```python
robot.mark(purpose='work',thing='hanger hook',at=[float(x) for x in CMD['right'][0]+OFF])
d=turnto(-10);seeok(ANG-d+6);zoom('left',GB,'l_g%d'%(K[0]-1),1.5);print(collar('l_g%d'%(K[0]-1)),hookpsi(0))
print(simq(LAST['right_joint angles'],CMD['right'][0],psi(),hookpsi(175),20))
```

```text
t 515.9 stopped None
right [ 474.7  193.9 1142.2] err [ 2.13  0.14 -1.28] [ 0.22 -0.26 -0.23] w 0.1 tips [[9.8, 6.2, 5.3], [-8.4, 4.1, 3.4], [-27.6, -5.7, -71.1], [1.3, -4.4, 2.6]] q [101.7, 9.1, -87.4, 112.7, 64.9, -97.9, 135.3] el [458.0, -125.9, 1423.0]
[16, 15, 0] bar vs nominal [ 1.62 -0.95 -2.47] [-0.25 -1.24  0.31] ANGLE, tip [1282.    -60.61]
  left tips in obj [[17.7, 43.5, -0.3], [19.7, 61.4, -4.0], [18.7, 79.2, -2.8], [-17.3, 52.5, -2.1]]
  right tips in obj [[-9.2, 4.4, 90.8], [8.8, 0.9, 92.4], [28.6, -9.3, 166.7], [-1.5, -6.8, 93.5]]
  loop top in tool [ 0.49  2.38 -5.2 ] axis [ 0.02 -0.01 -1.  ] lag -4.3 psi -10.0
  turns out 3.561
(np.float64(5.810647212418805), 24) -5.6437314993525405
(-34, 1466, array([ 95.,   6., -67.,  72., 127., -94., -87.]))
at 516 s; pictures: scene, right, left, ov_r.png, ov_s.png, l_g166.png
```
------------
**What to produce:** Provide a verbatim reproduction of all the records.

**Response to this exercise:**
```python
robot.mark(purpose='work',thing='hanger hook',at=[float(x) for x in CMD['right'][0]+OFF])
d=turnto(-10);seeok(ANG-d+6);zoom('left',GB,'l_g%d'%(K[0]-1),1.5);print(collar('l_g%d'%(K[0]-1)),hookpsi(0))
print(simq(LAST['right_joint angles'],CMD['right'][0],psi(),hookpsi(175),20))
```

```text
t 515.9 stopped None
right [ 474.7  193.9 1142.2] err [ 2.13  0.14 -1.28] [ 0.22 -0.26 -0.23] w 0.1 tips [[9.8, 6.2, 5.3], [-8.4, 4.1, 3.4], [-27.6, -5.7, -71.1], [1.3, -4.4, 2.6]] q [101.7, 9.1, -87.4, 112.7, 64.9, -97.9, 135.3] el [458.0, -125.9, 1423.0]
[16, 15, 0] bar vs nominal [ 1.62 -0.95 -2.47] [-0.25 -1.24  0.31] ANGLE, tip [1282.    -60.61]
  left tips in obj [[17.7, 43.5, -0.3], [19.7, 61.4, -4.0], [18.7, 79.2, -2.8], [-17.3, 52.5, -2.1]]
  right tips in obj [[-9.2, 4.4, 90.8], [8.8, 0.9, 92.4], [28.6, -9.3, 166.7], [-1.5, -6.8, 93.5]]
  loop top in tool [ 0.49  2.38 -5.2 ] axis [ 0.02 -0.01 -1.  ] lag -4.3 psi -10.0
  turns out 3.561
(np.float64(5.810647212418805), 24) -5.6437314993525405
(-34, 1466, array([ 95.,   6., -67.,  72., 127., -94., -87.]))
at 516 s; pictures: scene, right, left, ov_r.png, ov_s.png, l_g166.png
```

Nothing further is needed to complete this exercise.